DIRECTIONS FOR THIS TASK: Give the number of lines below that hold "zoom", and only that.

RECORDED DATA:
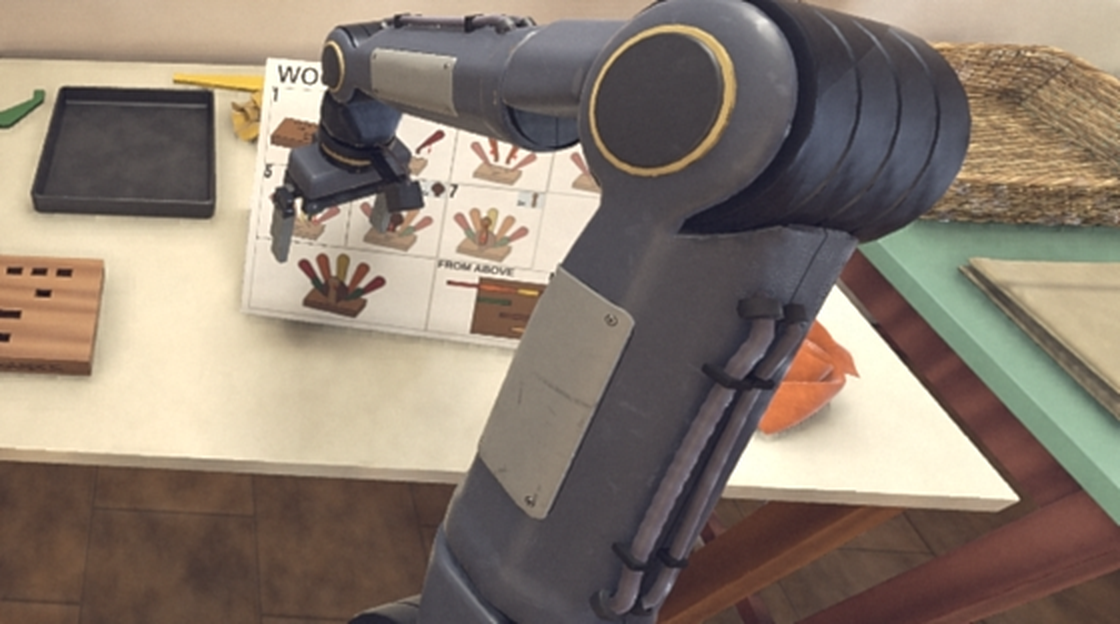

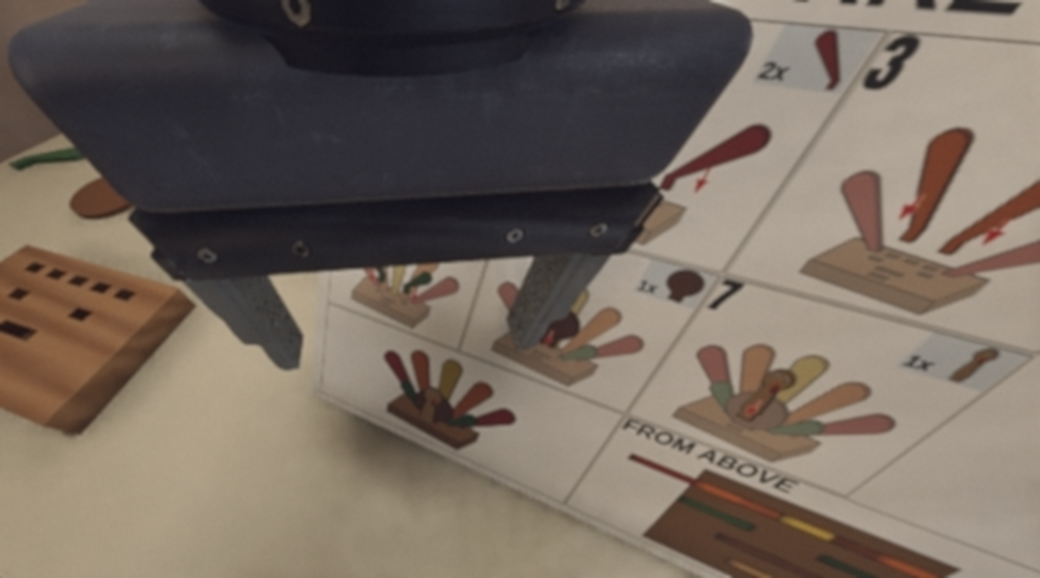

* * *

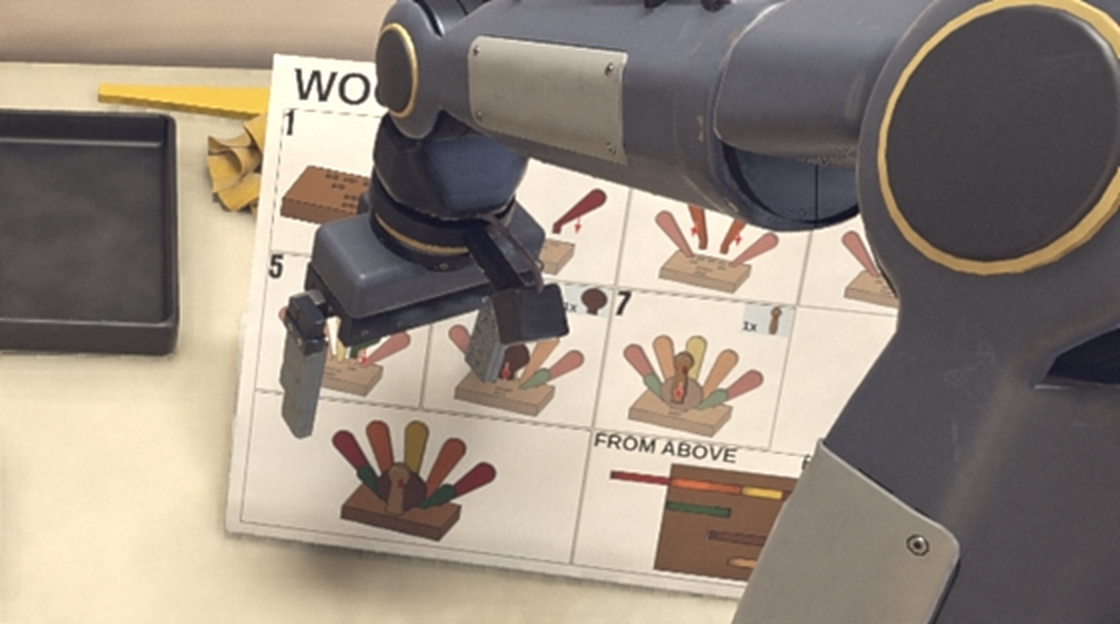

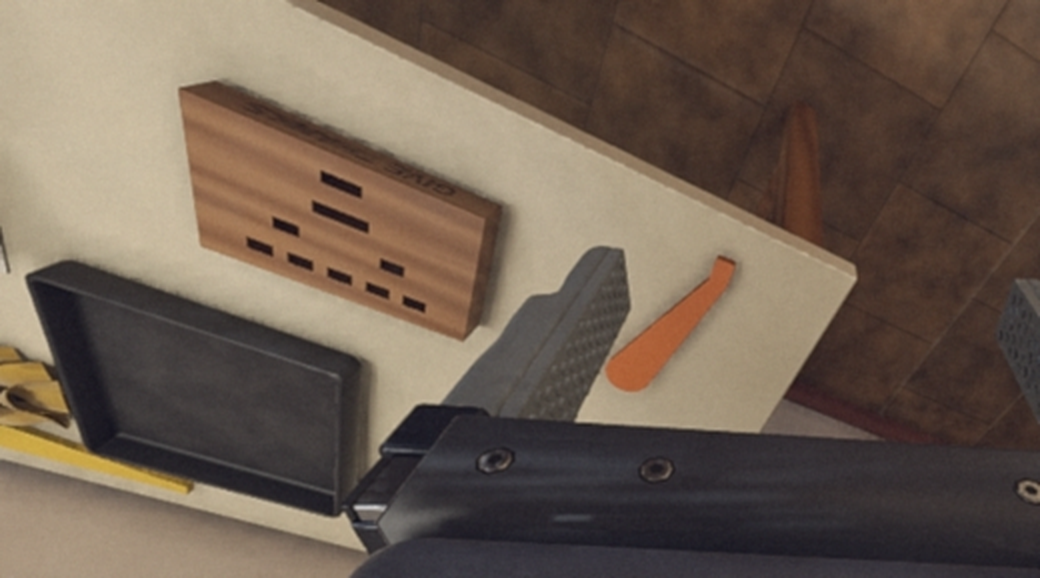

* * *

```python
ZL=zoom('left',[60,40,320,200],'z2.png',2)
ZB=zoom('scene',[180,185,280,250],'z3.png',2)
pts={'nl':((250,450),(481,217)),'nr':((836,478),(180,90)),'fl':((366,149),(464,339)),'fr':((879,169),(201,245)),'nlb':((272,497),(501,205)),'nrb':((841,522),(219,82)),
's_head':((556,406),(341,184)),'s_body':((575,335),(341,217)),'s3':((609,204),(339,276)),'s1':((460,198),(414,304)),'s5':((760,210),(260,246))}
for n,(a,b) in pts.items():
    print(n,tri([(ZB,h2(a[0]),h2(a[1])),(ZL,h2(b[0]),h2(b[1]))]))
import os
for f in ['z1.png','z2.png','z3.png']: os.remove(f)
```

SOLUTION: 2